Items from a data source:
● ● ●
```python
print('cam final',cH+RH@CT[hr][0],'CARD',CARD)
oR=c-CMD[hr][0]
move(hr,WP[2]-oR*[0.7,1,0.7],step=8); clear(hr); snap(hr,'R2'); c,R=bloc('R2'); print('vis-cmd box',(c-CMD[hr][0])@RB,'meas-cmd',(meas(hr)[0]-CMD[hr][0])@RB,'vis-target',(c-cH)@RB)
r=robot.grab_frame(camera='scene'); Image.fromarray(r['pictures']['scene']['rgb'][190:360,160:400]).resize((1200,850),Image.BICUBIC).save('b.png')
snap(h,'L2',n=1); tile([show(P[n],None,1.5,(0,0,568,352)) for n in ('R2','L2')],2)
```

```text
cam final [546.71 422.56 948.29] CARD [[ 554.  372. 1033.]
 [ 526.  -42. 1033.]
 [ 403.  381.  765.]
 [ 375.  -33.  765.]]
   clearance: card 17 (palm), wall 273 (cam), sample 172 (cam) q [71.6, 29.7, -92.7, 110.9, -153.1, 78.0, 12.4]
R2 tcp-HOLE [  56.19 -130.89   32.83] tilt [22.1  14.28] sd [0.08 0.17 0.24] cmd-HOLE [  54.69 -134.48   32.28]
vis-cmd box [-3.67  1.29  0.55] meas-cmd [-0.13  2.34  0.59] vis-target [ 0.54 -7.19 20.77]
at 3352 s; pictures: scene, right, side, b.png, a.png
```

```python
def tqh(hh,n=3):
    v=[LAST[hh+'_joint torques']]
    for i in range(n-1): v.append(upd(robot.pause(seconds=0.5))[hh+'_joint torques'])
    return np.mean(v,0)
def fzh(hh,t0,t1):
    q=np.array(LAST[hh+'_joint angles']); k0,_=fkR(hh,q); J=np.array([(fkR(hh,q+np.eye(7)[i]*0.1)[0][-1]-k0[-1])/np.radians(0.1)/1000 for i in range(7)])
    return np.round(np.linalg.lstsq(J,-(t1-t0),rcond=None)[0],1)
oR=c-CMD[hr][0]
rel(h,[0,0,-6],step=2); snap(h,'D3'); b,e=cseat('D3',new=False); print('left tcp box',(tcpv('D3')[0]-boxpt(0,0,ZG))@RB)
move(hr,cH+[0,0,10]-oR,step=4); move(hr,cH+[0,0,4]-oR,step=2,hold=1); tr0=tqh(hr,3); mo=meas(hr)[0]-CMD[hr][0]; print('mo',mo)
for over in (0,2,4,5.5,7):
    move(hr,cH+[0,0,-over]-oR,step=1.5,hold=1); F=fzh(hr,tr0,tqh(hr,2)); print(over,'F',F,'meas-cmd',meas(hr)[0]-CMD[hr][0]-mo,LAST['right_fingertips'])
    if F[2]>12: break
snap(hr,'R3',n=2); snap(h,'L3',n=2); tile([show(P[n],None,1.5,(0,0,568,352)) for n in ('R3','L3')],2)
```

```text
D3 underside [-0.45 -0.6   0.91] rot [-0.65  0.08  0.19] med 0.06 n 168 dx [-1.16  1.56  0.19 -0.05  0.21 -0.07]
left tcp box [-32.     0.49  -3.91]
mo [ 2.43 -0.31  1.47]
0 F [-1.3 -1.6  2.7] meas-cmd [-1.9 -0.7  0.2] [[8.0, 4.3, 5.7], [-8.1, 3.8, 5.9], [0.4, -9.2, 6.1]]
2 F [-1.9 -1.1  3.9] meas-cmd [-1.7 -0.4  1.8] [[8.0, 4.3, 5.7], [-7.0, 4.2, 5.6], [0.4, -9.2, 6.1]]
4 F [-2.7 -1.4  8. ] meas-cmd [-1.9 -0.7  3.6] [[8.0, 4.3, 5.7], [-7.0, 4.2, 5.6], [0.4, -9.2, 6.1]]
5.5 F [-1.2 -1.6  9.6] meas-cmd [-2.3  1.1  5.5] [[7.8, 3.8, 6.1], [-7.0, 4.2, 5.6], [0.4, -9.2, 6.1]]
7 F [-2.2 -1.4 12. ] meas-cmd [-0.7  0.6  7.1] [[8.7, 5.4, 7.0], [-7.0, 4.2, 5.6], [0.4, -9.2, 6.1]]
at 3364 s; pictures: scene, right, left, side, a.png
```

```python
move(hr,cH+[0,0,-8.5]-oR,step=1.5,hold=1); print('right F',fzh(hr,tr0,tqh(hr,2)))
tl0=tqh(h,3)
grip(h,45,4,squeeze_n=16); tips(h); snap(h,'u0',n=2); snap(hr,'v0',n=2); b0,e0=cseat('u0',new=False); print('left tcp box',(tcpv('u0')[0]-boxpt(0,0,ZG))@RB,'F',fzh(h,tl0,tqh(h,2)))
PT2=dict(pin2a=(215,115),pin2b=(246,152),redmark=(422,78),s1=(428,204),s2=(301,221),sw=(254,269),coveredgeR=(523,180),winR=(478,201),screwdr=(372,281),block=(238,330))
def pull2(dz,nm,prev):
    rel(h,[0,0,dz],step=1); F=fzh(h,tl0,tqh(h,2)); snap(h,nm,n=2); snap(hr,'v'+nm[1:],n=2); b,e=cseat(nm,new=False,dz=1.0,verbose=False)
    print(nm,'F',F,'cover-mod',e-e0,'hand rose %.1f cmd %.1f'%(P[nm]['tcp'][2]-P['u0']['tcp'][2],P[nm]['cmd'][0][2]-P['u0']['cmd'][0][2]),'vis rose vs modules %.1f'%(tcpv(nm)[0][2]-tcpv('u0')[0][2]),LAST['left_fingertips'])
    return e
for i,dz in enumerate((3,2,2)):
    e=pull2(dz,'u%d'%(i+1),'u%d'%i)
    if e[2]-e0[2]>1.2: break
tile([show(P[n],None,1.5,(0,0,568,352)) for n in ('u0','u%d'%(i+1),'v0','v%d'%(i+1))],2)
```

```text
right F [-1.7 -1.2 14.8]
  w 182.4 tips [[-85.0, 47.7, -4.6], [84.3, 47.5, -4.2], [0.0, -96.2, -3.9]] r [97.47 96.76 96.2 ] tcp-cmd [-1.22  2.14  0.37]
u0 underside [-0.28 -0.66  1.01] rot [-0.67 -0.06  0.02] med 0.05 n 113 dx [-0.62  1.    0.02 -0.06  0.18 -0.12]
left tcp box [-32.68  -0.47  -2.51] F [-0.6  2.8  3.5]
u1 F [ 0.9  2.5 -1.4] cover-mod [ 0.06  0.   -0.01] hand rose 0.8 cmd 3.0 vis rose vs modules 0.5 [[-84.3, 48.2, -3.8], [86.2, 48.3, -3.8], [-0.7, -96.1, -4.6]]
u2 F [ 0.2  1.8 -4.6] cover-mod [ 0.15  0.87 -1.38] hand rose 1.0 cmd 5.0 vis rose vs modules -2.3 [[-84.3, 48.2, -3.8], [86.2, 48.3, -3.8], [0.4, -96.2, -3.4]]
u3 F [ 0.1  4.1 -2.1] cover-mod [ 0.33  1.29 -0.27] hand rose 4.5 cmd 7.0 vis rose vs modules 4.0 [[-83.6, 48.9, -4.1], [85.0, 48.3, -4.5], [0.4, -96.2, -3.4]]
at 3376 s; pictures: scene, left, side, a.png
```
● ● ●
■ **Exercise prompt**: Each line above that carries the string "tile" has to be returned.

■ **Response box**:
snap(h,'L2',n=1); tile([show(P[n],None,1.5,(0,0,568,352)) for n in ('R2','L2')],2)
snap(hr,'R3',n=2); snap(h,'L3',n=2); tile([show(P[n],None,1.5,(0,0,568,352)) for n in ('R3','L3')],2)
tile([show(P[n],None,1.5,(0,0,568,352)) for n in ('u0','u%d'%(i+1),'v0','v%d'%(i+1))],2)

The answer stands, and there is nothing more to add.